At the peak of the dot-com boom, Pamela Anderson was the most searched-for celebrity on the Internet. It was 1997, and the web felt like the Wild West. Eight years later, Ask Jeeves, then America’s fourth-largest search engine, was valued at $1.9 billion. Those were the glory days of online search. Now, the site’s resident icon — a fictional valet conjured from the pages of P.G. Wodehouse — has packed his bags and retired to the countryside. After almost three decades of service, Ask.com has shut down for good.

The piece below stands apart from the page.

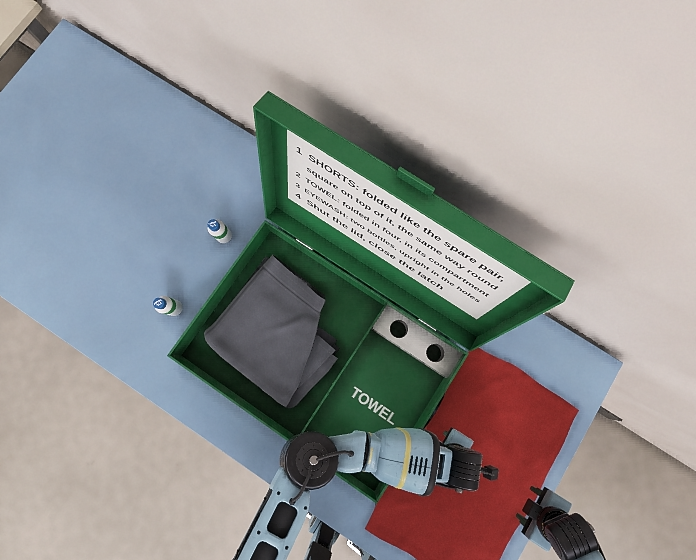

The announcement from its owner, IAC, was as corporate as farewells come. Just a few words confirming the search business — including Ask.com — was being discontinued. For an engine that once handled over a million queries a day, it was a quiet exit.
Ask Jeeves launched in 1996 (officially in 1997), and what set it apart was its commitment to answering questions posed in plain, conversational English. In this sense, it was a precursor to the AI-powered chatbots we use today — Claude, ChatGPT, Grok, Gemini — long before any of them existed. The two men behind it were David Warthen and Garrett Gruener, and they were trying to solve a problem that had stumped the technology world for decades. Speaking to Wired at launch, Warthen put it plainly: “Most search engines have a lot of scope, but not a lot of precision.”
Their solution was elegant. User queries were matched against a knowledge base of more than five million template questions, covering the subject areas people actually cared about — entertainment, celebrities, the peculiarities of the Internet. If no match was found, Jeeves offered alternatives, nudging the user towards an answer rather than leaving them stranded. It was search with manners. “That’s a problem that the artificial intelligence people have been saying they’re ten years away from solving — for 30 years,”
The approach worked, for a while. Ask Jeeves was one of the dot-com era’s standout IPOs in 1999, competing shoulder to shoulder with Yahoo, AltaVista, Excite and Lycos. There was no clear winner yet, and Jeeves had something the others lacked: personality. The valet mascot made the Internet feel approachable at a time when most people were still finding their feet online. He crossed into mainstream culture, appearing in promotions tied to the Macy’s Thanksgiving Day Parade, grinning from billboards, becoming briefly, improbably famous.
Then Google arrived and rewrote the rules. Its PageRank algorithm didn’t just find answers; it ranked them by credibility, surfacing the best results with an efficiency that felt almost unfair. In 2001, Ask Jeeves acquired Teoma, a search firm whose technology assessed a page’s authority based on how experts in a given field linked to it. Jeeves, meanwhile, was still asking politely.
In 2005, IAC acquired Ask Jeeves and moved quickly. The valet was dropped from the name. The rebrand to Ask.com was meant to signal a leaner, more modern product. A Google executive, asked about the rebranded engine, offered a line that managed to sound both generous and devastating: “They are doing a lot of clever and interesting things.”
Quora arrived next, crowdsourcing answers from real people and pulling younger audiences away. Google continued its march. Ask.com soldiered on, year after year, until there was nothing left to soldier for.
There is a melancholy footnote to all of this. The name Jeeves did not come from Wodehouse’s imagination alone. In 1913, watching a County Championship match in Cheltenham, a young Wodehouse noticed a Warwickshire bowler named Percy Jeeves. He was composed, precise, impressive. The name lodged itself in his mind, and the rest is literary history. Percy Jeeves never knew the character he inspired. He died in the trenches of the First World War in 1916, aged 28.
Pamela Anderson is still famous. Google is still unbeatable. And somewhere in the English countryside, a fictional valet in a black coat is finally, after 28 years of answering questions, enjoying a well-earned rest.